报告题目:Probing quantum phases in Rydberg ladder arrays
报告时间:2025年2月28日上午11:00
报告地点:物理楼329会议室
报告人:张进副教授
邀请人:邹海源研究员
报告人单位:重庆大学物理学院
报告人简介:Dr. Zhang is an Associate Professor and Master’s Supervisor at the School of Physics at Chongqing University. He received his Bachelor’s degree in Science from the University of Science and Technology of China in 2013 and completed his Ph.D. in Physics at the University of California, Riverside in 2019. From 2019 to 2022, Dr. Zhang worked as a postdoctoral researcher at the University of Massachusetts Amherst and the University of Iowa. His research primarily focuses on quantum simulation, quantum phase transitions, and quantum dynamics in strongly correlated many-body systems.
报告摘要:Rydberg atom arrays offer a highly programmable platform for quantum simulations, enabling the exploration of various quantum phases. Even in one dimension, the Rydberg chain supports a diverse set of quantum phases, including Zp symmetry-breaking phases, the gapless floating phase, and the associated conformal and non-conformal phase transitions. In this work, we extensively investigate quantum phases and phase transitions in two different ladder geometries with varying aspect ratios using density matrix renormalization group (DMRG) algorithms.
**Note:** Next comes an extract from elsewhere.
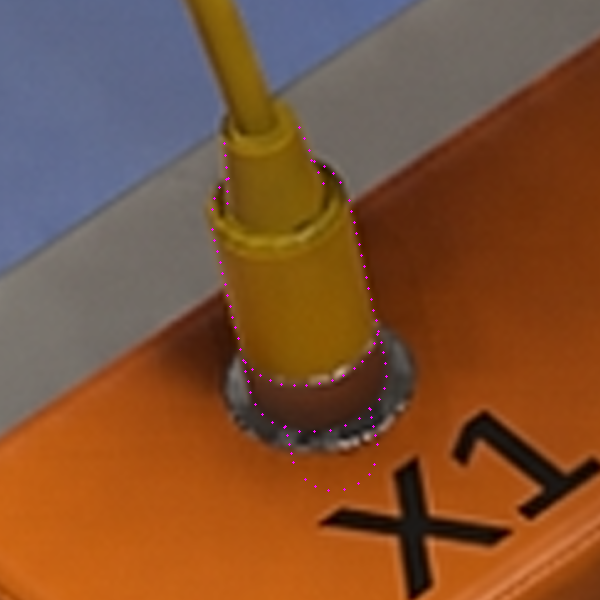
We uncover additional types of symmetry-breaking and floating phases, providing strong numerical evidence for the existence of chiral transitions, Berezinskii-Kosterlitz-Thouless transitions, PT transitions, etc. Notably, we identify a broad regime of the floating phase in the incommensurate region between crystalline-ordered and disordered phases. While probing the floating phase in 1D Rydberg systems has been challenging due to its narrow phase-space existence, we show that a carefully chosen aspect ratio in the two-leg Rydberg ladder enables a significantly broader floating phase within experimentally accessible regimes. Furthermore, leveraging the neutral-atom quantum simulator developed by QuEra Computing Inc., we investigate quantum phases in ladder arrays comprising up to 92 qubits and experimentally observe the emergence of the quantum floating phase. Our findings motivate future studies on the nature of commensurate-incommensurate phase transitions and their non-equilibrium physics. Reference: J. Zhang et al. Nat. Commun. 16, 712 (2025).